« Medusa » : une épopée visuelle politique et pétrifiante

Présenté à la Quinzaine des Réalisateurs à Cannes en 2021, le dernier film de la réalisatrice brésilienne Anita Rocha Da Silveira est sorti le mercredi 16 mars 2022 dans les salles obscures. L’occasion pour le spectateur de plonger dans un univers surréaliste et grinçant d’engagement politique.

Medusa prend place dans un Brésil dystopique où l’évangélisme et le retour des règles religieuses ont été poussés à leur paroxysme : le fanatisme a gagné le cœur des fidèles et y compris des femmes, aveuglées tant elle sont dévouées à leur Dieu. Mariana (superbement interprété par Mari Oliveira) fait partie d’un groupe de femmes qui cherchent à faire appliquer leur justice. Le jour, elles veillent à garder une apparence décente, à être pure et à faire honneur à leur mari.
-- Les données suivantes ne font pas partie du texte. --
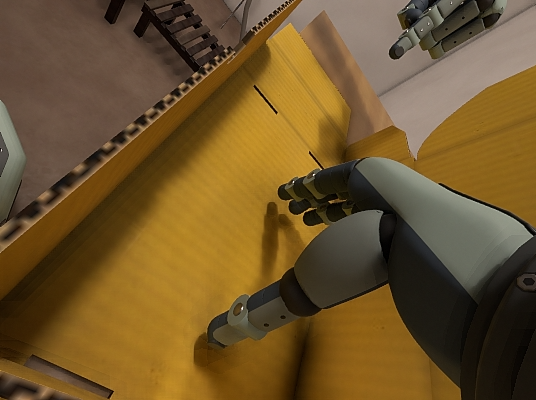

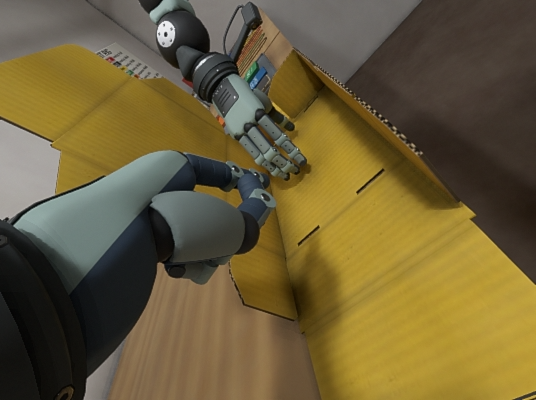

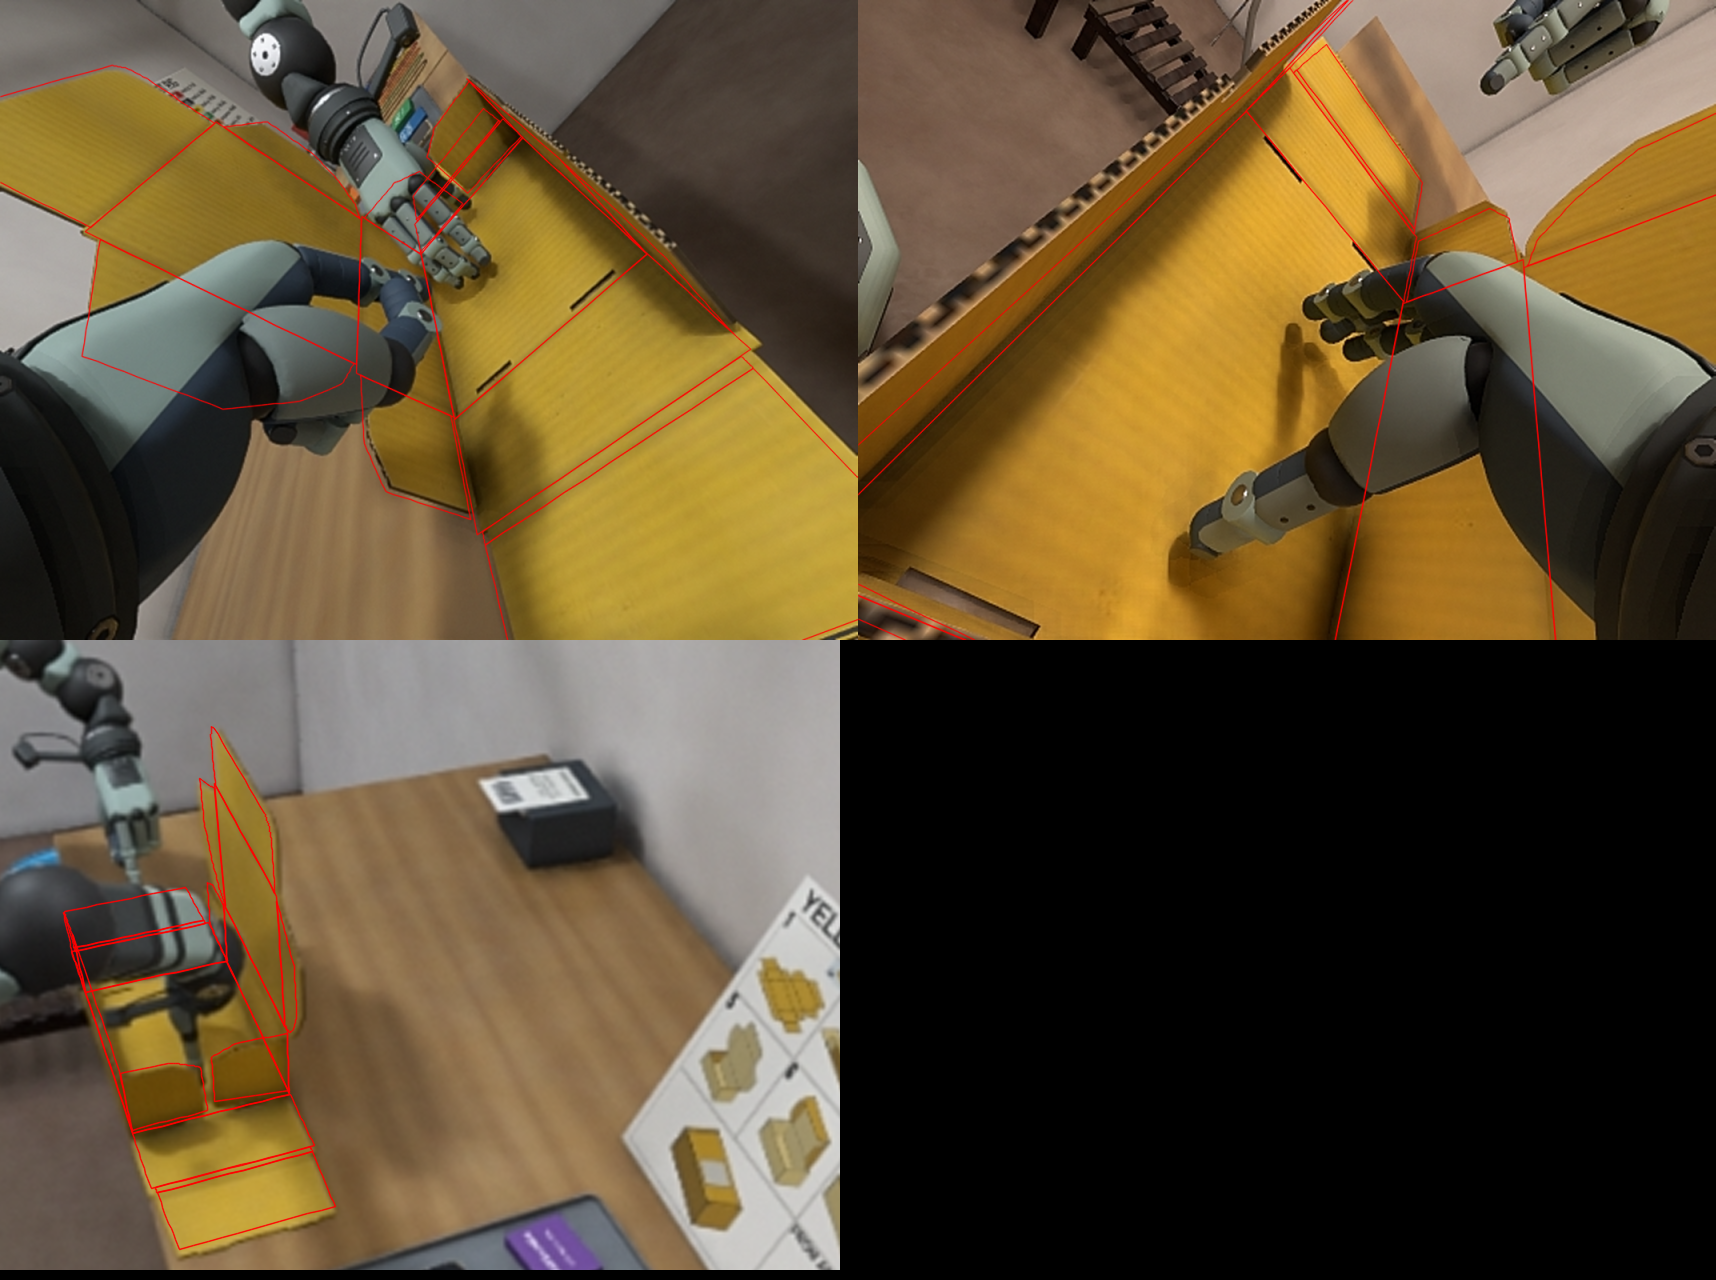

La nuit, elles dissimulent sous un masque leurs visages pour lyncher des « femmes pécheresses », sorties du « droit chemin » pour qu’elles avouent leur « crimes » et soumettent leur volonté à Dieu.

Medusa est une référence évidente au mythe de Méduse, qui transforme quiconque croise son regard en statue de pierre. Cette malédiction a été attribuée à Méduse, « punie pour sa sexualité », pour ne pas avoir été « pure », écho évident aux femmes visées par le groupe fanatique de Mariana.

Un long-métrage aux allures de film expérimental

Bien que le film soit fictionnel, il est véritablement ancré dans la réalité politique brésilienne contemporaine, inspiré du retour d’une idéologie machiste, sexiste, qui fait une place de plus en plus conséquente à l’évangélisme dans les institutions.

Le spectateur est d’emblée intégré dans une relation regardant-regardé omniprésente et médusante.

Dans ce long métrage aux allures de film expérimental, la caméra de João Atala (directeur de la photographie) magnifie les corps, exalte les visages avec des gros plans, crée des images avec une forte plasticité dès la première séquence du film; sublimation hypnotisante d’un corps dansant sur un fond noir divisé par deux lumières différentes.

Ce travail sur les couleurs (l’omniprésence de teintes rouges et vertes notamment) et sur la lumière s’étend sur tout le film, laissant place à une ambiance proche de l’abstrait et pétrifiante à l’image du regard de Méduse du mythe, et de celle qui sommeille en chacune de ces femmes oppressées qui n’attendent qu’à être réveillée !

Sacha FESTY.

« Medusa » d’Anita Rocha Da Silveira est en salle depuis le 16 mars 2022. Durée : 2h07.